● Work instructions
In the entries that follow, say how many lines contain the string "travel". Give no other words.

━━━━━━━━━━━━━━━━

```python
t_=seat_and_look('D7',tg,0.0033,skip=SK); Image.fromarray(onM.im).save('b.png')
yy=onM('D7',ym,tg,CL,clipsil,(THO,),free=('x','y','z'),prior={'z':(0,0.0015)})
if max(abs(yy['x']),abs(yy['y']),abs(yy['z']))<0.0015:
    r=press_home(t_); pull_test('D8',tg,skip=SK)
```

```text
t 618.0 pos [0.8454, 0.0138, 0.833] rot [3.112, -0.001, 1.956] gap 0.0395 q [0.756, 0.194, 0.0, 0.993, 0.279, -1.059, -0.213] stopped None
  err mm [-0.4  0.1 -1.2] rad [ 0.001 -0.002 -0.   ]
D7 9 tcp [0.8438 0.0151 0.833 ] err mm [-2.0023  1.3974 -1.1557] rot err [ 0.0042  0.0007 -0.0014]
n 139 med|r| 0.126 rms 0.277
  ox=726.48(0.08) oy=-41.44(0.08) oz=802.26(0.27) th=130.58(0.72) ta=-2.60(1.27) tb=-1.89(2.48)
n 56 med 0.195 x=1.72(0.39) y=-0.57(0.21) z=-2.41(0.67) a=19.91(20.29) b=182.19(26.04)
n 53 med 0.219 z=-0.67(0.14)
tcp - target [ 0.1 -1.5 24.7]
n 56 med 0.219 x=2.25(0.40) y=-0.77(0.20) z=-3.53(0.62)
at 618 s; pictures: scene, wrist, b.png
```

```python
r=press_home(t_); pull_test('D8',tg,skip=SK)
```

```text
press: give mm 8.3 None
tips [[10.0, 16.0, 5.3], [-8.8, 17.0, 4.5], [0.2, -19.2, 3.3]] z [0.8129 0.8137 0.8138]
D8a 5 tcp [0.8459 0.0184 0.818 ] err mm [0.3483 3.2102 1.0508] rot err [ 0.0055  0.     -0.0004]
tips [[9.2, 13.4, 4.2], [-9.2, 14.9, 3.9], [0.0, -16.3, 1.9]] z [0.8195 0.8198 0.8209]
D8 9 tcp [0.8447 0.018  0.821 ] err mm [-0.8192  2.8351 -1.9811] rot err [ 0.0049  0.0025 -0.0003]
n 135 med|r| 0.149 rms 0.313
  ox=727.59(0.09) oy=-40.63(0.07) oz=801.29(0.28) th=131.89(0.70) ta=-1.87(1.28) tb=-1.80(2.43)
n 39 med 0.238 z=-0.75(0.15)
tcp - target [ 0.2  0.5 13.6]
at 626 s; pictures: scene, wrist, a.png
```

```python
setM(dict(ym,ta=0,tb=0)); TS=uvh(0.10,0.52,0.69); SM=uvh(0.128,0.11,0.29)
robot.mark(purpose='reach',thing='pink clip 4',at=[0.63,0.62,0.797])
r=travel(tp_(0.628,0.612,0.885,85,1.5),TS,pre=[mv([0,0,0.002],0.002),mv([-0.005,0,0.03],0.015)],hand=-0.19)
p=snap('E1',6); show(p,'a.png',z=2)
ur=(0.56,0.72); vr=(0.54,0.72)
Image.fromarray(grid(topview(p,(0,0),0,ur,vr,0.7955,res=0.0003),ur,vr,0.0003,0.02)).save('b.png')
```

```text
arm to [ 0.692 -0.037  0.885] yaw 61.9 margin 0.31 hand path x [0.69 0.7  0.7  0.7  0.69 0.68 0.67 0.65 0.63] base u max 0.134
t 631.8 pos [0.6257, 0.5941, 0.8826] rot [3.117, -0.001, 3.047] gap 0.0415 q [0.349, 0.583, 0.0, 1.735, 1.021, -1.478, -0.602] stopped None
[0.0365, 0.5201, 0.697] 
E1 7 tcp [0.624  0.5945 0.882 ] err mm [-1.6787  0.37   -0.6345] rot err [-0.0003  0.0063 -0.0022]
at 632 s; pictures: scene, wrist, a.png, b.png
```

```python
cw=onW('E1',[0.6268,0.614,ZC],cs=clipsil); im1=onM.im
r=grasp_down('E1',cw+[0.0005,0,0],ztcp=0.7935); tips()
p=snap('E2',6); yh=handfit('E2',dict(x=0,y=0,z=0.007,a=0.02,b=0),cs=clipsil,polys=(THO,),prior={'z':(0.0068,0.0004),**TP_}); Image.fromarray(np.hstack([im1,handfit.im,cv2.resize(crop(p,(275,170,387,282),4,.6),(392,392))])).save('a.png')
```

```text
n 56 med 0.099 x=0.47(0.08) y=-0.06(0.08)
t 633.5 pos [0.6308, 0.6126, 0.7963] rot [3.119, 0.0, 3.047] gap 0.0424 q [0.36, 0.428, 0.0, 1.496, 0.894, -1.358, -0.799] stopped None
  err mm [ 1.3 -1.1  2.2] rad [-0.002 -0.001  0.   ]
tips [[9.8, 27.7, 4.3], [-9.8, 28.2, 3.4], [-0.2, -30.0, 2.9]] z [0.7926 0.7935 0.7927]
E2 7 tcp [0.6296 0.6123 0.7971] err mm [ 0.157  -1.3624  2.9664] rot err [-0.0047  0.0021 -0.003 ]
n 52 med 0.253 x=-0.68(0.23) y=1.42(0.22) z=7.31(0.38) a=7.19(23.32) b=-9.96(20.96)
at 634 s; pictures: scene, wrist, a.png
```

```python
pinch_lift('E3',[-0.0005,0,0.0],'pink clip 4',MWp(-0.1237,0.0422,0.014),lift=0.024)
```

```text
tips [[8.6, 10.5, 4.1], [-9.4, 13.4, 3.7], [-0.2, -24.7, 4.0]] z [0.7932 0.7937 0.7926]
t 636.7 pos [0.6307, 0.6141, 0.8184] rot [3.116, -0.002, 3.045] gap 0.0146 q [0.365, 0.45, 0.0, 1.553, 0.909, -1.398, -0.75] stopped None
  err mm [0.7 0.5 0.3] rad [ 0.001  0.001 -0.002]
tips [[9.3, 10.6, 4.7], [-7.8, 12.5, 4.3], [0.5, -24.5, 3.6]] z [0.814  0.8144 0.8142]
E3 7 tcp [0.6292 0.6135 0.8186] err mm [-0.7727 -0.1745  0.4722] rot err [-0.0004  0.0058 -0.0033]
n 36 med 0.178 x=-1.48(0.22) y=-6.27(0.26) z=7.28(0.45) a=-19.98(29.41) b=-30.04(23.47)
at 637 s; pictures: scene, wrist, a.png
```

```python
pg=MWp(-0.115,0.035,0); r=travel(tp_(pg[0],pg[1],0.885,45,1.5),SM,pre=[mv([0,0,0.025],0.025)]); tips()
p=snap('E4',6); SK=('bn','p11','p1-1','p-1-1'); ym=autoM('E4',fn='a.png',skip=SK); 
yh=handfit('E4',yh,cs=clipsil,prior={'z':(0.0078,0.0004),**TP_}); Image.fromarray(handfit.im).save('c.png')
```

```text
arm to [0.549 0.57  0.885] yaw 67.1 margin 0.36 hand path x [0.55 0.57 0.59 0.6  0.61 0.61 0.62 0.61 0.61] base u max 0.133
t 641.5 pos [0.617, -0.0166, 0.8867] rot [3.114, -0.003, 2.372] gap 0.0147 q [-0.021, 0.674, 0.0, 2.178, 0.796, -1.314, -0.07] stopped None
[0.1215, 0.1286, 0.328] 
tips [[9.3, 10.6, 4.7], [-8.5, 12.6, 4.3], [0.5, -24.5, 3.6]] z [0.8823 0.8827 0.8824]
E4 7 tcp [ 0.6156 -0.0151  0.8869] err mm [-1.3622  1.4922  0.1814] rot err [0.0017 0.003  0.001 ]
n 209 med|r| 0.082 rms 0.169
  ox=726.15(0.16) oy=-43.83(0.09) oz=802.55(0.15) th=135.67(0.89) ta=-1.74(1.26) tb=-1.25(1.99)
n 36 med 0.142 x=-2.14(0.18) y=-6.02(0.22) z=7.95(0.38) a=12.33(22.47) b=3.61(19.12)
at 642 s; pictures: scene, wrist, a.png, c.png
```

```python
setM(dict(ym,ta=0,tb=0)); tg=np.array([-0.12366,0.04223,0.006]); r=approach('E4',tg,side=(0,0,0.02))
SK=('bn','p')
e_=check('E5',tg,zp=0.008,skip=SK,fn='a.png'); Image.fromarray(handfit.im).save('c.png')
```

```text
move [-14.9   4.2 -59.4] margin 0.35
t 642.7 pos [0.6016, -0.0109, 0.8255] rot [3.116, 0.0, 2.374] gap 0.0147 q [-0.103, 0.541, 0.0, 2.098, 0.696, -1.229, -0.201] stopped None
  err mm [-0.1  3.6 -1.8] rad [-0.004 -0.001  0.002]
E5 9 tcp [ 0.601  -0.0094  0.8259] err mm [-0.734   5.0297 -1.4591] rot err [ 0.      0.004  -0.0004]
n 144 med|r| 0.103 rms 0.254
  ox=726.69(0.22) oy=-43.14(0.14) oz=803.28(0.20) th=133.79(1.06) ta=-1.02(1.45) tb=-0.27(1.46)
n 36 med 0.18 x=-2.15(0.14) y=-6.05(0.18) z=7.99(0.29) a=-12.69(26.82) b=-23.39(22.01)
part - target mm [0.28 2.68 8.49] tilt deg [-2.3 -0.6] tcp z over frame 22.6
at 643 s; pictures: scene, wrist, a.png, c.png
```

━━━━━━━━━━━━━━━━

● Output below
2